In the prequel, of course, three of the Minions become distinct lead characters, so Coffin’s second job became both more time-consuming — he recorded from 8.30am to 10am every day on the project — and, because the story recaps the Minions’ long globe-trotting evolution, more complex.
Drawing inspiration from Charlie Chaplin’s The Great Dictator (in which title character Hinkel makes a speech in comical fake German) and from Ron Perlman’s demented hunchback in The Name Of The Rose, Coffin developed the Minions’ language to better reflect their history.
“If the Minions were here from the beginning of time,” he explains, “and have been serving these masters all over the world, that would imply that they speak a universal language with bits of English, Spanish, French, Italian, Russian, Chinese, Japanese…. So I had an excuse to make myself a little bit more understandable. We needed to have some words that felt real or familiar, even if you didn’t understand them.
“In Despicable Me it was basically gibberish. In Minions it’s more of a language, as opposed to me just having fun behind a mic.”
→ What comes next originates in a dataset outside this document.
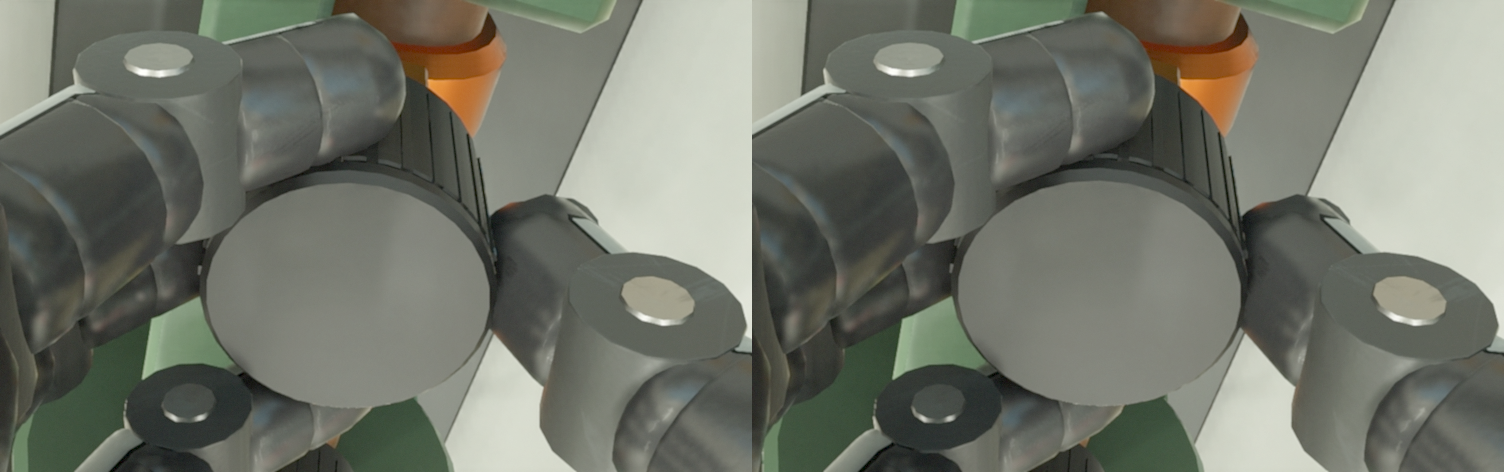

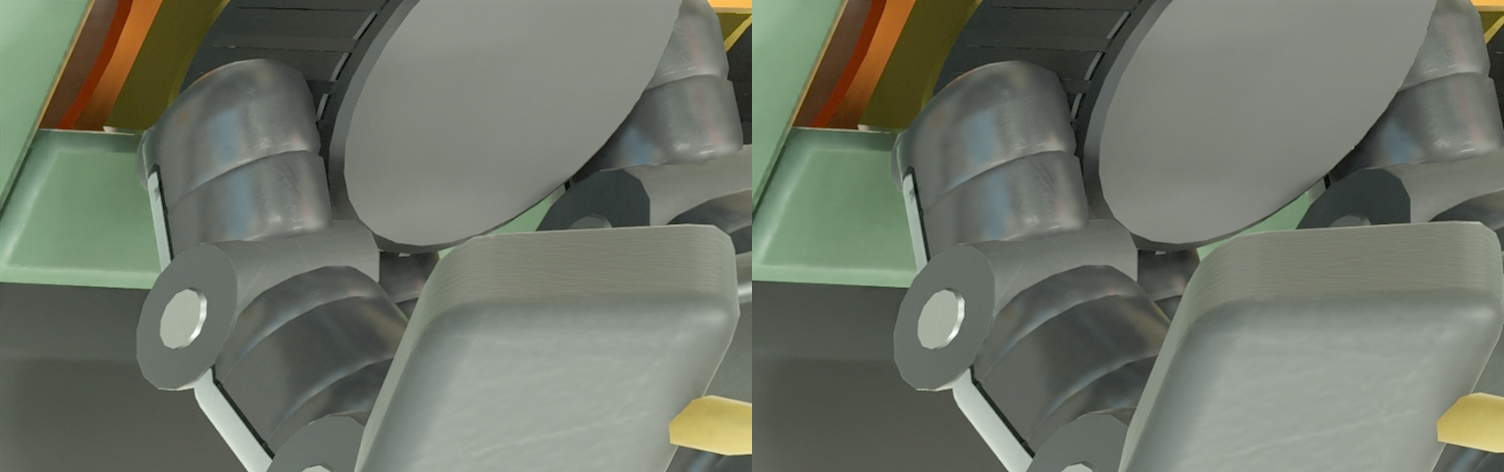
One scene in particular forced Coffin and the sound designers at George Lucas’s Skywalker Sound facility to come up with some new tricks. When lead Minion Kevin is briefly transformed into a giant, the challenge was to give his voice a correspondingly large, bassy sound without distorting the words of ‘Minionese’ being spoken. The solution was to physically raise the pitch of Coffin’s voice during recording so that it could then be electronically lowered to get the bassier sound.
“I went through a lot of helium,” says Coffin of the process. “Helium and then Skywalker did some stuff to have the room shake whenever I spoke.”